A well-known Christian leader that everyone would know directly said in his book on prayer that people who know more pray better. Cindy Lee rightly counters by pointing out this weakness:
…the Western church has tried to limit spirituality to the mind by suppressing or neglecting the body. Western Christianity starts with the premise that forming right beliefs will lead to right practices, right morals, and a right society.
It is not just the explicit orientation toward knowledge that is a problem. Even relatively aware Christians who have studied missiology and culture often default to hierarchical thinking that biases western thought by assuming “contextualization” is a type of translation that makes western ideals local instead.
The work ahead to unform our spirituality, however, requires that we break free from these Western parameters. Sometimes this task is referred to as “contextualization.” Contextualizing, however, still assumes that the Western way is the standard way, and all other ways are creative deviations. The work of unforming and re-forming our souls is not contextualization. We are not taking Western norms and adding ethnic expressions. We are going back to what the missionaries should have done in the first place, to allow our experiences of God to be fundamentally changed by sitting and learning from one another. Carvalhaes writes that historically colonized communities still find subversive and creative ways to reimagine worship and liturgy, and we need to learn from these expressions. He writes, “While empires and colonization processes tried to fix rituals as a way of controlling senses, understandings, and bodies, colonized people have always intervened in these processes, creating, rebelling, challenging, undoing, and redoing.” These practices are ways in which colonized people have tried to break free from Western-controlled spaces. Carvalhaes states that we can reclaim our spiritual practices through other forms of knowing, such as attending to our bodily movements, senses, and emotions as expressions of our spirituality.
I could easily continue this as a long quote review, but I will only share one more. Over the past year, I have been researching Christian discernment in particular. There is a good chapter that is largely about discernment that I very much commend. But central to that chapter is this important reminder. “The practice of listening to ourselves is a reminder that we are worthy of being listened to.” Lee rightly notes that one of the largest problems of western default thinking is that it creates hierarchical assumptions where non-white or non-western people are taught to mistrust their own thoughts because they are not white or western. It is central to discernment to learn to trust our own thoughts and feelings and rightly name them so that we can begin to discern where God is speaking to us.
This is a brief book but I intentionally did not read more than a chapter at a time because it is a book that I needed to think about and not just quickly move on to the next idea.

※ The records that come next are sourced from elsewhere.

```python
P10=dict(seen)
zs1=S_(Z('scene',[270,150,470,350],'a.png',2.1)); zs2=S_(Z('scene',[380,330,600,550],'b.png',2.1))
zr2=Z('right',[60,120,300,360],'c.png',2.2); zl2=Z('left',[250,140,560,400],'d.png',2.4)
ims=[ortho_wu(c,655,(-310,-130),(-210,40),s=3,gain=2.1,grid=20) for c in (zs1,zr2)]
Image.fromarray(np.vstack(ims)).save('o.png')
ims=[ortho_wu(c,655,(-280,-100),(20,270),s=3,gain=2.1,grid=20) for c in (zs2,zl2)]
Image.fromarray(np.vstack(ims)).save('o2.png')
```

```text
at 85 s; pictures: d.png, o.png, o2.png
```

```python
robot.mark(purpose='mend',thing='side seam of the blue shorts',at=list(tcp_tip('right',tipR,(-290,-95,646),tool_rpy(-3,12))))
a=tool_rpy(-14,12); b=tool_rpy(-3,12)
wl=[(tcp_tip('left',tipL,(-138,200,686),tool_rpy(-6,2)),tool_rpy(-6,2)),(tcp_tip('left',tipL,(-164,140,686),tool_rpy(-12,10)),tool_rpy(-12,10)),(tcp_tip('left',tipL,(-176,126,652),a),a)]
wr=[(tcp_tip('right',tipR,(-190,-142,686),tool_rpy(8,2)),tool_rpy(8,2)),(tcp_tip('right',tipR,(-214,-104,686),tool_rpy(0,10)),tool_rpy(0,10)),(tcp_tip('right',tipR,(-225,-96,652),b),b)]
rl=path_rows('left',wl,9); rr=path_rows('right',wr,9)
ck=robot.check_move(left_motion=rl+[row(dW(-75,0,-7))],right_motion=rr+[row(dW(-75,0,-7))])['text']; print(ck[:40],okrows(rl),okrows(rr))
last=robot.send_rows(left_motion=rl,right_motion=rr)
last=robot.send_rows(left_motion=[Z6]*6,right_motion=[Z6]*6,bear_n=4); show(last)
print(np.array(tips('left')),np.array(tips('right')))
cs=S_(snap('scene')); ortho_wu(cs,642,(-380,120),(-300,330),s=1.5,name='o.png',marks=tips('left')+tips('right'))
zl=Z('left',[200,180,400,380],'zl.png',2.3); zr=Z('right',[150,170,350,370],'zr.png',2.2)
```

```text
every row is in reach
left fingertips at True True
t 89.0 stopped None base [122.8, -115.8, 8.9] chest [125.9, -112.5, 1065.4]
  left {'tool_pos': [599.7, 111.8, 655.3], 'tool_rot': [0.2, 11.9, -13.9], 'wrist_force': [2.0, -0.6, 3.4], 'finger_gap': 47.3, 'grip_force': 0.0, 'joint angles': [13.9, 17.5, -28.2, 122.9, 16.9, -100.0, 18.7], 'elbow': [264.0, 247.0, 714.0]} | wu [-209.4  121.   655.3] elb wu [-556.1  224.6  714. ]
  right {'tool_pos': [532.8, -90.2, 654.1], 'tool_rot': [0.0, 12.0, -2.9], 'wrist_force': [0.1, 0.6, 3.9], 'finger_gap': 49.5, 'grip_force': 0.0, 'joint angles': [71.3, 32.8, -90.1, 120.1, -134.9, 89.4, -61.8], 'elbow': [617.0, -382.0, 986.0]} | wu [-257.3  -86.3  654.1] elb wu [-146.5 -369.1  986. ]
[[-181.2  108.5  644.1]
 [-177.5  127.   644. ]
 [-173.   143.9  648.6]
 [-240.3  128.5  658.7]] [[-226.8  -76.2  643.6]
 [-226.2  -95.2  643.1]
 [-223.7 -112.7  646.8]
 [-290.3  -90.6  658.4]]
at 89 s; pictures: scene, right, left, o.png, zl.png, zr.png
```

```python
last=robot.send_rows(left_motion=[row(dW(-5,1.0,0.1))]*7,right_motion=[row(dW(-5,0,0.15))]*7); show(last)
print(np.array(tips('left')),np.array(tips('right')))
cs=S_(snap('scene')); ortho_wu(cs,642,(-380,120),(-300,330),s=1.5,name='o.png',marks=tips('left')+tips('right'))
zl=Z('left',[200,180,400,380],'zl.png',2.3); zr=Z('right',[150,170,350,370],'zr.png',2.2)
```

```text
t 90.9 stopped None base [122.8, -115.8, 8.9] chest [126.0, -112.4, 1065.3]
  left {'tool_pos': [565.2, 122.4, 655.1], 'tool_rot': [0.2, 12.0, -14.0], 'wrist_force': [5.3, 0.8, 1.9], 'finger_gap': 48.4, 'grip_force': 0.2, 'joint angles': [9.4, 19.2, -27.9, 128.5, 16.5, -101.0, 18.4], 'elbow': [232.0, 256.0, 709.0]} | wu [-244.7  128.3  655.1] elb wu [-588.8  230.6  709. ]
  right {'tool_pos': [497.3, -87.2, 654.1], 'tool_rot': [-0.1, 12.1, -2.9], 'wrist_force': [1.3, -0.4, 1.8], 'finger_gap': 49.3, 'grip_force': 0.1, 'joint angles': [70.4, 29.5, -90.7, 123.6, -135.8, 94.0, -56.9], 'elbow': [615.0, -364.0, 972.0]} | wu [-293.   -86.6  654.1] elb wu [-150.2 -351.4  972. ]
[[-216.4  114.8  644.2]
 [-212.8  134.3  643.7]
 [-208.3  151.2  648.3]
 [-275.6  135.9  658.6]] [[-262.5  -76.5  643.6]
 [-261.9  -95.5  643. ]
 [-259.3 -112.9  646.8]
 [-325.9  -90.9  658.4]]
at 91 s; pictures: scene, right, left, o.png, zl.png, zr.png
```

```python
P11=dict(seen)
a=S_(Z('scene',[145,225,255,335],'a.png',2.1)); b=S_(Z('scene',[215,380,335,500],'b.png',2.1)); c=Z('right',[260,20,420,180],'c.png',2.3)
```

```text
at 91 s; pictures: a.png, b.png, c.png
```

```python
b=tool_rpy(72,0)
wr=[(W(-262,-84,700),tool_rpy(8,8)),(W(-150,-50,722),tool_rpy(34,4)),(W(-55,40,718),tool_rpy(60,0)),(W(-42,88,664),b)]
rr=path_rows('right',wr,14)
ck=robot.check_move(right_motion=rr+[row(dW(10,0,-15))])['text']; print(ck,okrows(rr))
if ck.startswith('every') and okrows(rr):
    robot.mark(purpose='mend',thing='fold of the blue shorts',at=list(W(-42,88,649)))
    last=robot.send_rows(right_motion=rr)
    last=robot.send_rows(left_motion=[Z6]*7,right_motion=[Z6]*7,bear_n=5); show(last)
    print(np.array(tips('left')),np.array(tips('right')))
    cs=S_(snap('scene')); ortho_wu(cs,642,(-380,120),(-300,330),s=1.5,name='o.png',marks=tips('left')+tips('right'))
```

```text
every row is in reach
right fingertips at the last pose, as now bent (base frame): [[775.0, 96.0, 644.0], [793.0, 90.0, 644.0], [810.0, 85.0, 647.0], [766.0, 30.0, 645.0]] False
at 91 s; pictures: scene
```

One additional note: This is not a “deconstruction book,” but I do think that it would be helpful for many people who are consciously in a deconstruction mode to think through how their assumptions may be culturally constrained and while they may be aware of how politics or relational abuse or other issues have impacted them, that deconstruction work should also look at areas of faith and spirituality where they may be less conscious of work that needs to be done. Books like this I think can help make the deconstruction process easier in the long term because it gets at underlying issues, not just those issues which are most visible.